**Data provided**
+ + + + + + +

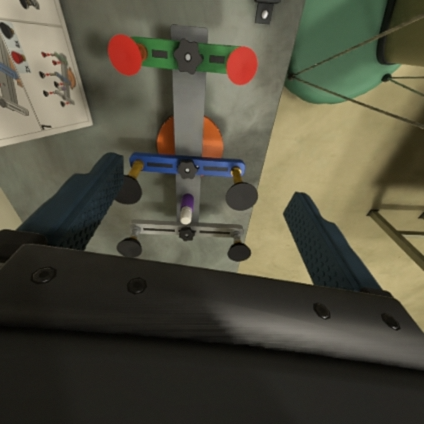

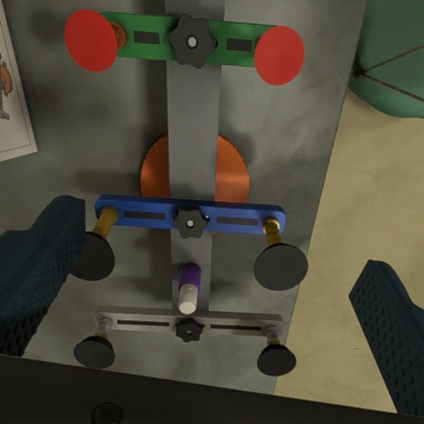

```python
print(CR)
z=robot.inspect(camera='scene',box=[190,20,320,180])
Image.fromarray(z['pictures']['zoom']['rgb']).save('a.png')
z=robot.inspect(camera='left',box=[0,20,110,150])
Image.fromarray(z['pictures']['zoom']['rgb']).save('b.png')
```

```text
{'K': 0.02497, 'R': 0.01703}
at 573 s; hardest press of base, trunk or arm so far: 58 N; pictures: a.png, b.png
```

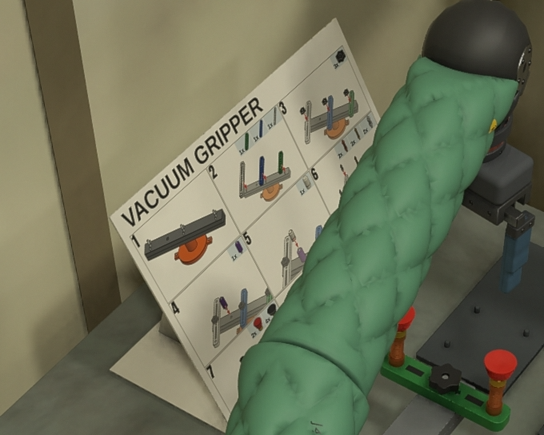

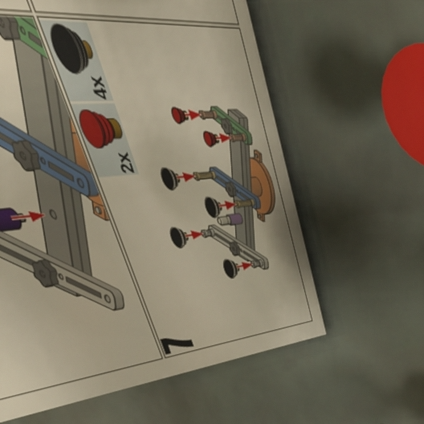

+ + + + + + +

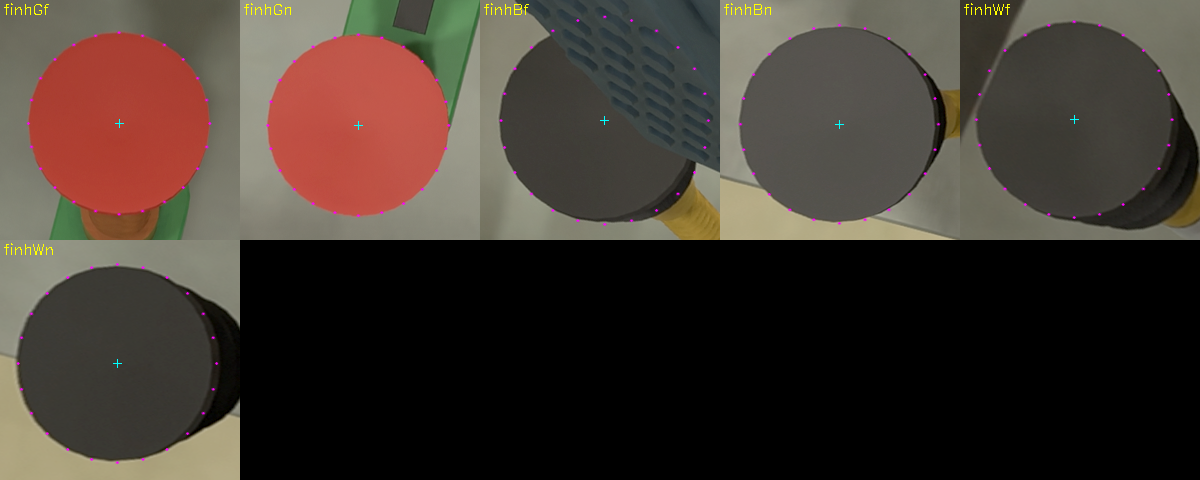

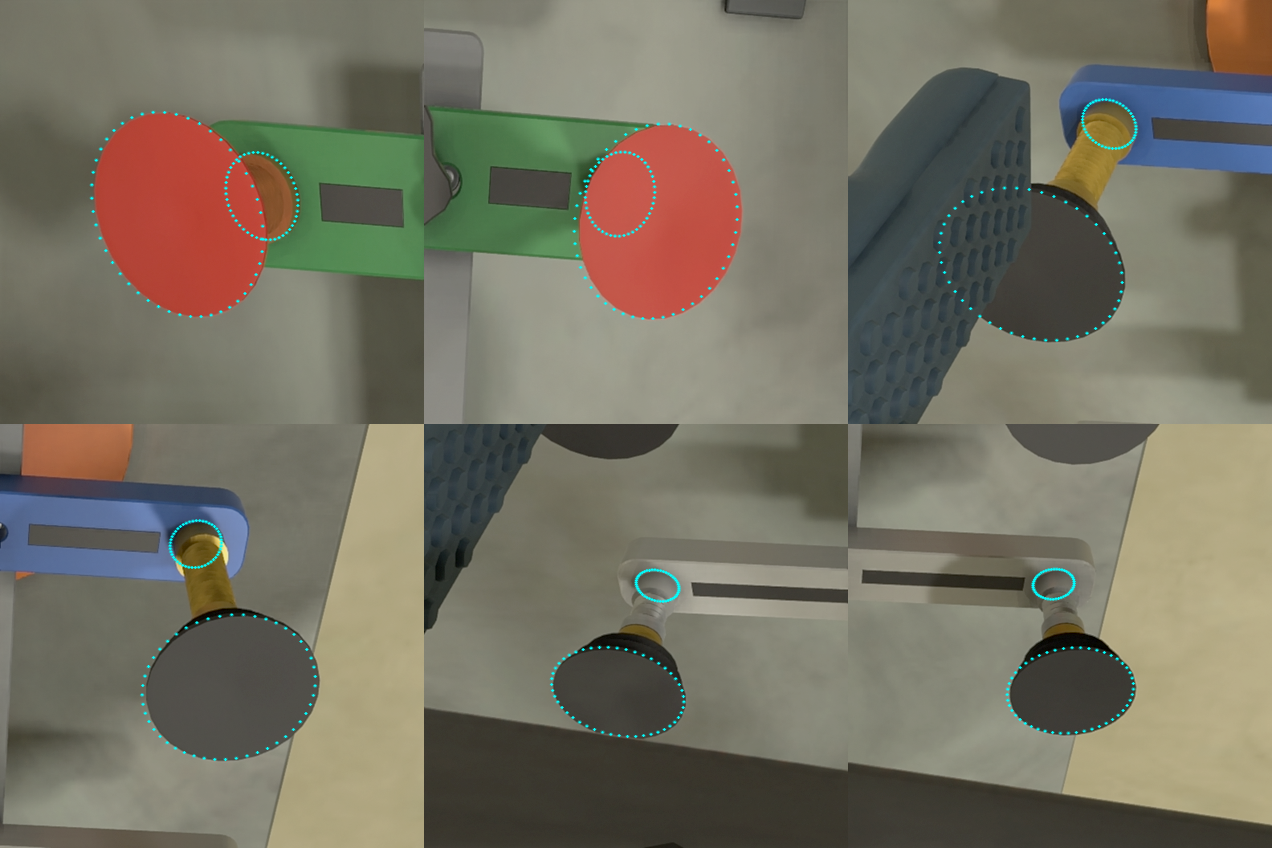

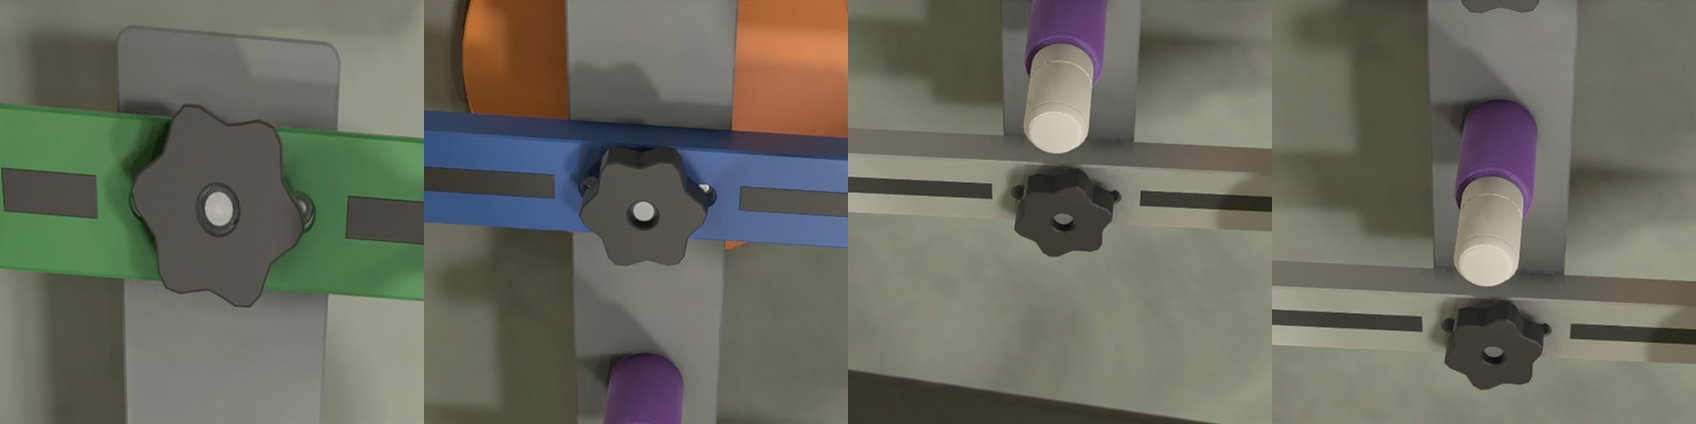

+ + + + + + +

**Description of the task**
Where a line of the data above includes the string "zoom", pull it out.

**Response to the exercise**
Image.fromarray(z['pictures']['zoom']['rgb']).save('a.png')
Image.fromarray(z['pictures']['zoom']['rgb']).save('b.png')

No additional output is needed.